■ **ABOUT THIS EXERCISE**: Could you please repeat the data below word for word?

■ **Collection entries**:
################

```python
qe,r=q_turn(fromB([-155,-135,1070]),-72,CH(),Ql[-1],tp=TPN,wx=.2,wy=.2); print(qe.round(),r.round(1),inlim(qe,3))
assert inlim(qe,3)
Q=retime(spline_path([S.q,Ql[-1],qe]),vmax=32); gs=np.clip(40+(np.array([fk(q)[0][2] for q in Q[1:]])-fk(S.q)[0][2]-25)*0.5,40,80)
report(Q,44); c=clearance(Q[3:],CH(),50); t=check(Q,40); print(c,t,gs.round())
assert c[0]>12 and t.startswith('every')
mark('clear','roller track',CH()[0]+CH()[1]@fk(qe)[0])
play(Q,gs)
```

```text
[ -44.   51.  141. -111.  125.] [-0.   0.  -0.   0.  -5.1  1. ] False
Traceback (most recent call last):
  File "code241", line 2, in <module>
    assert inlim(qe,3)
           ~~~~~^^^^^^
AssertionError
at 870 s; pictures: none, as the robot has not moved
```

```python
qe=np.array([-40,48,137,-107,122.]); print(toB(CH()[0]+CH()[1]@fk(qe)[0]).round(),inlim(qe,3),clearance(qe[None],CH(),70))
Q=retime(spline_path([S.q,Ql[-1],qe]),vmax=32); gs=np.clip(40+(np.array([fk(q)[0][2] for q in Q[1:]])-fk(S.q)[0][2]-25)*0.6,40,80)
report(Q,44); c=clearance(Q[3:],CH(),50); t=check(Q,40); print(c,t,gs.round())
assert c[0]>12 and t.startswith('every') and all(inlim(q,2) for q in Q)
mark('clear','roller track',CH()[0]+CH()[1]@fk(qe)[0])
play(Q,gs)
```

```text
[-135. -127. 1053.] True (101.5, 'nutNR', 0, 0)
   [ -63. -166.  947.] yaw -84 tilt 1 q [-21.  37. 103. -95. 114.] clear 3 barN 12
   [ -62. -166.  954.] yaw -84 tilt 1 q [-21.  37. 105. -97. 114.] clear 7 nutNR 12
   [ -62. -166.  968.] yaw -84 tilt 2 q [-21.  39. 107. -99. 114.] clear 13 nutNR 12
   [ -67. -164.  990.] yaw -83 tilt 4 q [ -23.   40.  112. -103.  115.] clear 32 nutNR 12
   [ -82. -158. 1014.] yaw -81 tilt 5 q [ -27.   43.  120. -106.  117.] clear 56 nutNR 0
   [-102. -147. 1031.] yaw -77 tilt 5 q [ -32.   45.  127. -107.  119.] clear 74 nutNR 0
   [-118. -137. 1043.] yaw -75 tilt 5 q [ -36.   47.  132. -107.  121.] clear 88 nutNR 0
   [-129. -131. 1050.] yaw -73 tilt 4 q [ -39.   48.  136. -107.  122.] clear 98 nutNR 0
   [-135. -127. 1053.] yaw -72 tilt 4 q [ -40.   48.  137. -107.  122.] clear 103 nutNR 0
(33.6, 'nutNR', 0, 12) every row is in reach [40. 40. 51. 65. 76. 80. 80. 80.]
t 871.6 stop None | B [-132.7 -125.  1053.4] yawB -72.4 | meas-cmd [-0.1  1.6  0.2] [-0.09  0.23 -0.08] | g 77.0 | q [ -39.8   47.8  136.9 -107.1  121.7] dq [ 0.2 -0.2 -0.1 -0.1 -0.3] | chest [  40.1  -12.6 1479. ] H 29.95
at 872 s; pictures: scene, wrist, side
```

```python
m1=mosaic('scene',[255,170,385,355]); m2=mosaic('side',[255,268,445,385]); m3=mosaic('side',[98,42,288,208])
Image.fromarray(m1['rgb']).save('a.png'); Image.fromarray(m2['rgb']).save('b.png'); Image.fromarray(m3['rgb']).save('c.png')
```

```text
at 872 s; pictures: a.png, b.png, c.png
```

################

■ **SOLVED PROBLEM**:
```python
qe,r=q_turn(fromB([-155,-135,1070]),-72,CH(),Ql[-1],tp=TPN,wx=.2,wy=.2); print(qe.round(),r.round(1),inlim(qe,3))
assert inlim(qe,3)
Q=retime(spline_path([S.q,Ql[-1],qe]),vmax=32); gs=np.clip(40+(np.array([fk(q)[0][2] for q in Q[1:]])-fk(S.q)[0][2]-25)*0.5,40,80)
report(Q,44); c=clearance(Q[3:],CH(),50); t=check(Q,40); print(c,t,gs.round())
assert c[0]>12 and t.startswith('every')
mark('clear','roller track',CH()[0]+CH()[1]@fk(qe)[0])
play(Q,gs)
```

```text
[ -44.   51.  141. -111.  125.] [-0.   0.  -0.   0.  -5.1  1. ] False
Traceback (most recent call last):
  File "code241", line 2, in <module>
    assert inlim(qe,3)
           ~~~~~^^^^^^
AssertionError
at 870 s; pictures: none, as the robot has not moved
```

```python
qe=np.array([-40,48,137,-107,122.]); print(toB(CH()[0]+CH()[1]@fk(qe)[0]).round(),inlim(qe,3),clearance(qe[None],CH(),70))
Q=retime(spline_path([S.q,Ql[-1],qe]),vmax=32); gs=np.clip(40+(np.array([fk(q)[0][2] for q in Q[1:]])-fk(S.q)[0][2]-25)*0.6,40,80)
report(Q,44); c=clearance(Q[3:],CH(),50); t=check(Q,40); print(c,t,gs.round())
assert c[0]>12 and t.startswith('every') and all(inlim(q,2) for q in Q)
mark('clear','roller track',CH()[0]+CH()[1]@fk(qe)[0])
play(Q,gs)
```

```text
[-135. -127. 1053.] True (101.5, 'nutNR', 0, 0)
   [ -63. -166.  947.] yaw -84 tilt 1 q [-21.  37. 103. -95. 114.] clear 3 barN 12
   [ -62. -166.  954.] yaw -84 tilt 1 q [-21.  37. 105. -97. 114.] clear 7 nutNR 12
   [ -62. -166.  968.] yaw -84 tilt 2 q [-21.  39. 107. -99. 114.] clear 13 nutNR 12
   [ -67. -164.  990.] yaw -83 tilt 4 q [ -23.   40.  112. -103.  115.] clear 32 nutNR 12
   [ -82. -158. 1014.] yaw -81 tilt 5 q [ -27.   43.  120. -106.  117.] clear 56 nutNR 0
   [-102. -147. 1031.] yaw -77 tilt 5 q [ -32.   45.  127. -107.  119.] clear 74 nutNR 0
   [-118. -137. 1043.] yaw -75 tilt 5 q [ -36.   47.  132. -107.  121.] clear 88 nutNR 0
   [-129. -131. 1050.] yaw -73 tilt 4 q [ -39.   48.  136. -107.  122.] clear 98 nutNR 0
   [-135. -127. 1053.] yaw -72 tilt 4 q [ -40.   48.  137. -107.  122.] clear 103 nutNR 0
(33.6, 'nutNR', 0, 12) every row is in reach [40. 40. 51. 65. 76. 80. 80. 80.]
t 871.6 stop None | B [-132.7 -125.  1053.4] yawB -72.4 | meas-cmd [-0.1  1.6  0.2] [-0.09  0.23 -0.08] | g 77.0 | q [ -39.8   47.8  136.9 -107.1  121.7] dq [ 0.2 -0.2 -0.1 -0.1 -0.3] | chest [  40.1  -12.6 1479. ] H 29.95
at 872 s; pictures: scene, wrist, side
```

```python
m1=mosaic('scene',[255,170,385,355]); m2=mosaic('side',[255,268,445,385]); m3=mosaic('side',[98,42,288,208])
Image.fromarray(m1['rgb']).save('a.png'); Image.fromarray(m2['rgb']).save('b.png'); Image.fromarray(m3['rgb']).save('c.png')
```

```text
at 872 s; pictures: a.png, b.png, c.png
```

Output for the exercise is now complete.